So I've come to religion and I've decided two things:

1) The gods exist; this doesn't mean they are going to interact constantly or even frequently with mortals and mortal beliefs can be a little off when it comes to the facts but the deities are broadly as they are depicted.

2) Society is polytheistic.

Anyway I'm trying to decide on whether there are genuinely many, many gods or 'merely' a a dozen or so major deities who are known by different names in different lands. In particular what would happen if the human civilisations 'adopted' an Elven or Dwarven deity a few centuries ago? The model I'm thinking of is the Roman adoption of the Greek deities. How would a 'humanised' Elf Goddess of Beauty or Dwarf God of Trade (for instance) work, or are the differences between humans and demihumans too distinct to be bridged this way?

the_david
2015-03-22, 04:15 PM
Tough question. Consider for a moment that while the Greek gods were a myth, your gods are real. (At least to the inhabitants of your campaign setting.) They don't exist in a vacuum either, they probably have some great origin story. In other words, what makes them gods? (Like the gods being the children of the titans and the heroes being children of the gods.)

So you might want to start asking yourself some questions about these gods.
- What are they?
- Where do they come from?
- Why do people revere them?
- What motivates them?
- What role do they play in the campaign?

As to how many gods there should be, at least enough to cover every (core) alignment, sphere, domain and portfolio.

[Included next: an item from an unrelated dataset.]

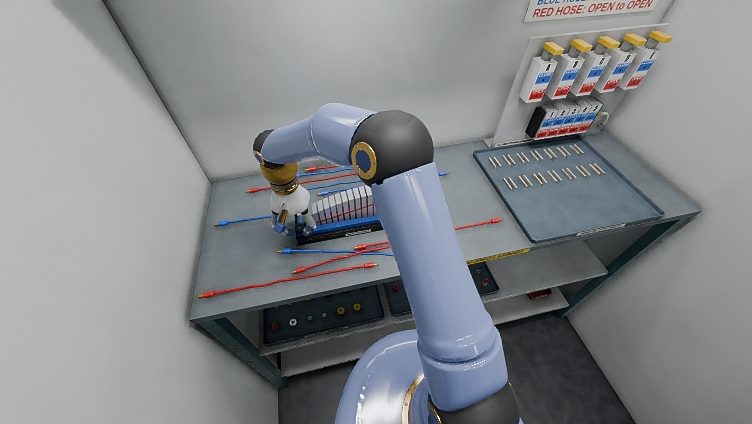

So I didn't answer your question, but provide you with more. Job well done!

Gritmonger
2015-03-22, 04:18 PM
I'm building up a setting for a D&D game, exact edition undecided but likely an older edition. The outline is very vague at the moment but is basically in a roughly Hellenistic era timeframe with rival city states and a few outright empires and kingdoms around a vast inland sea. Humans are currently dominant but one to three thousand years ago during the equivalent of the Bronze Age Elves, Dwarves and Giants were the major players and have left some cultural mark on the humans.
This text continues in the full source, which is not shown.